Raspberry Pi 3
Raspberry Pi 3 Model B は、手のひらサイズのシングルボード・コンピュータで、定価$35、日本でも6000円程度で購入可能です。
ARM Cortex-A53( 4コア、1.2GHz), RAM 1GBを搭載しておりLinuxをインストールしてストレスなく使うことができます。
サイズ、価格、性能ともにロボットに搭載するにはぴったりです。
Raspberry Pi 2とPi 3の違い
Raspberry Pi 3 Model B は Raspberry Pi 2 Model B の後継機種にあたります。

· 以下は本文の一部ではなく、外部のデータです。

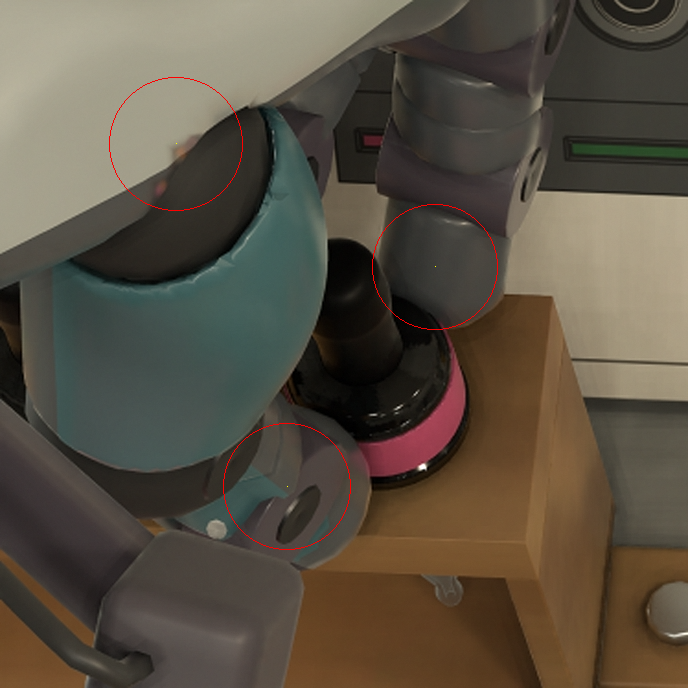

機能としてはプロセッサの性能UP、WiFi, Bluetoothの搭載が大きな違いです。
その他、外形サイズなどは同じということになっていますが、実際に手にしてみるとわかる若干の違いがあります。
小さな違いですがケースに入れるときは注意が必要です。
電源は、相変わらずマイクロUSBコネクタから供給するようになっており(別途電源ピンを正式に用意して欲しかった!)、5V, 2.5Aの電源が必要とされています。実際に使ってみたところ、Linuxブート時では250mAくらいしか流れませんでしたが、GPUやCPUに目一杯負荷をかけると2A以上食うのでしょうか?
ROSインストールまでの流れ
以下の流れでインストールを行いました。
インストールするLinuxのdistributionは、注意して選ぶ必要があります。
Ubuntu Mateなども試したのですが、Head-less(ディスプレイとキーボードをつながない)でロボットに搭載する用途に使うには、面倒なことが多くありそうです。またRaspberry Pi 3は、現時点では発売間もないので正式サポートのRaspbianをインストールすることにしました。

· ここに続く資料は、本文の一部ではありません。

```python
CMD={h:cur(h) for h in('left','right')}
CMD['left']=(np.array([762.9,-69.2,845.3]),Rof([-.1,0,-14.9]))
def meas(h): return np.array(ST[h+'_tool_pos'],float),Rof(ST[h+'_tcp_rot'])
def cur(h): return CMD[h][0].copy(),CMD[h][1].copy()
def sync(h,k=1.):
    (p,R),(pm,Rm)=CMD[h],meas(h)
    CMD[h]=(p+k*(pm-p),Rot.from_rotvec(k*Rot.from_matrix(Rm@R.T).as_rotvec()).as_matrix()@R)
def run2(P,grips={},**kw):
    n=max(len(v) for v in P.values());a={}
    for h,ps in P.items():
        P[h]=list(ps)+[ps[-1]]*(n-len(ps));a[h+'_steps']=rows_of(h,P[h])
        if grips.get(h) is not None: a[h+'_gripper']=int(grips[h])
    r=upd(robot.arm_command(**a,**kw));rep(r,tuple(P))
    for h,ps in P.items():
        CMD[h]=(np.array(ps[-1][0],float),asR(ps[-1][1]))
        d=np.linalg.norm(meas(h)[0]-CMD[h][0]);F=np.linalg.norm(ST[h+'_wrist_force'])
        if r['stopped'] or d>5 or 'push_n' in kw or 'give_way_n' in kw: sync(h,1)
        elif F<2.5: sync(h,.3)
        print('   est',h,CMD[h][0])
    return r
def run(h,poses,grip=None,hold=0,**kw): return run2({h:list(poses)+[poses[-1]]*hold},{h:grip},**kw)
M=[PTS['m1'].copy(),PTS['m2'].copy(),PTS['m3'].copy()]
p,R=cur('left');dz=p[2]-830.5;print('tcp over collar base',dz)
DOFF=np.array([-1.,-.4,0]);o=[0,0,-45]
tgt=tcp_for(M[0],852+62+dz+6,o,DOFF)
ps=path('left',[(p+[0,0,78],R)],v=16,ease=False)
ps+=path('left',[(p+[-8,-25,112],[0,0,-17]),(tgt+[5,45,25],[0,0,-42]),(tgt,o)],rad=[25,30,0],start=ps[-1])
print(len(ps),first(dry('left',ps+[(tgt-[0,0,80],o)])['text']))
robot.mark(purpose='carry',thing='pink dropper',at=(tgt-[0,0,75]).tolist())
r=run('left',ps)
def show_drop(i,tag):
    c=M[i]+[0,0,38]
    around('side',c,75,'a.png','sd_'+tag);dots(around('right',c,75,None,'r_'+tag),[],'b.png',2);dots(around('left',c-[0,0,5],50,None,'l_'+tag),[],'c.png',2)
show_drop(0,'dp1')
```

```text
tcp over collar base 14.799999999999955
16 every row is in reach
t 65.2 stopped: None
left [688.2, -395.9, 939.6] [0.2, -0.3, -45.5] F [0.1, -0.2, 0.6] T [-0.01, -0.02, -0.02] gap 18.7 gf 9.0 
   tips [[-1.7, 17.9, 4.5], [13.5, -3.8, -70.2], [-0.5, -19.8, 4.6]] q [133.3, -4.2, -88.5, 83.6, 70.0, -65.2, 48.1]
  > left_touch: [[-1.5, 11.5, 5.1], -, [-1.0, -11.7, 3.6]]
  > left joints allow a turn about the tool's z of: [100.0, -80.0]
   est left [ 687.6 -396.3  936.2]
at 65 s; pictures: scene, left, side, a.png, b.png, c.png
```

なお、Raspberry Pi 2でLinux+ROSを使う場合は、ここで説明するような手順ではなく、ここに書いてあるようにUbuntu 14.04LTSをインストールし、ROSのパッケージはここに書いてあるようにarmhf用のバイナリをインストールしてしまった方が断然速く楽にできるはずです。ただしUbuntuがよければの話です。

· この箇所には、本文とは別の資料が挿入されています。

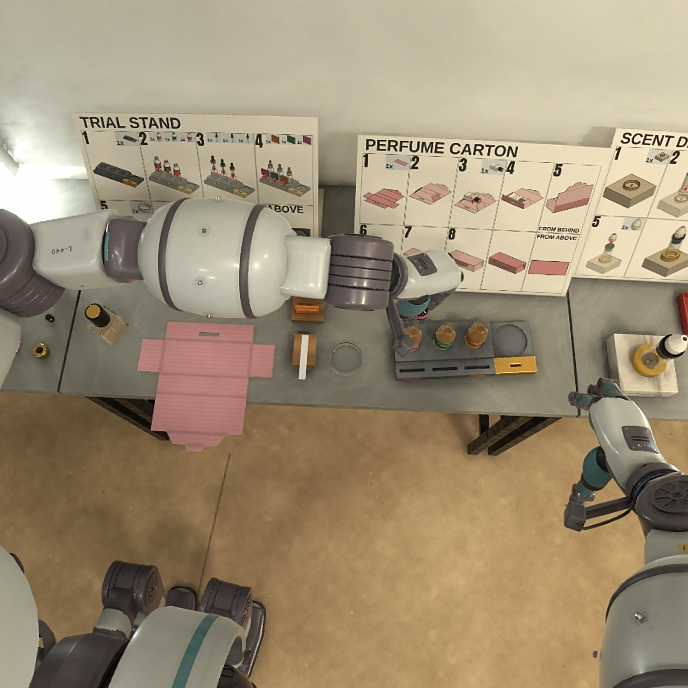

手順で最も時間のかかるのは、ROSのダウンロード~インストールです。全部のインストールで1~2時間くらいかかりましたが、ROSをビルドしている間はほったらかしておけばよいので、それほど苦になることでもありません。
Raspbian Jessieのインストール
下記のオフィシャルサイトの説明に従ってマイクロSDカードにRaspbianをインストールします。
Jessieをインストールしました。「NOOBSを使って簡単にインストールできる」との説明がありますが、自動的に(勝手に)色々設定されてあとでそれを修正するのが嫌なので、NOOBSを使わずにイメージ(.img)をSDカードに書き込みました。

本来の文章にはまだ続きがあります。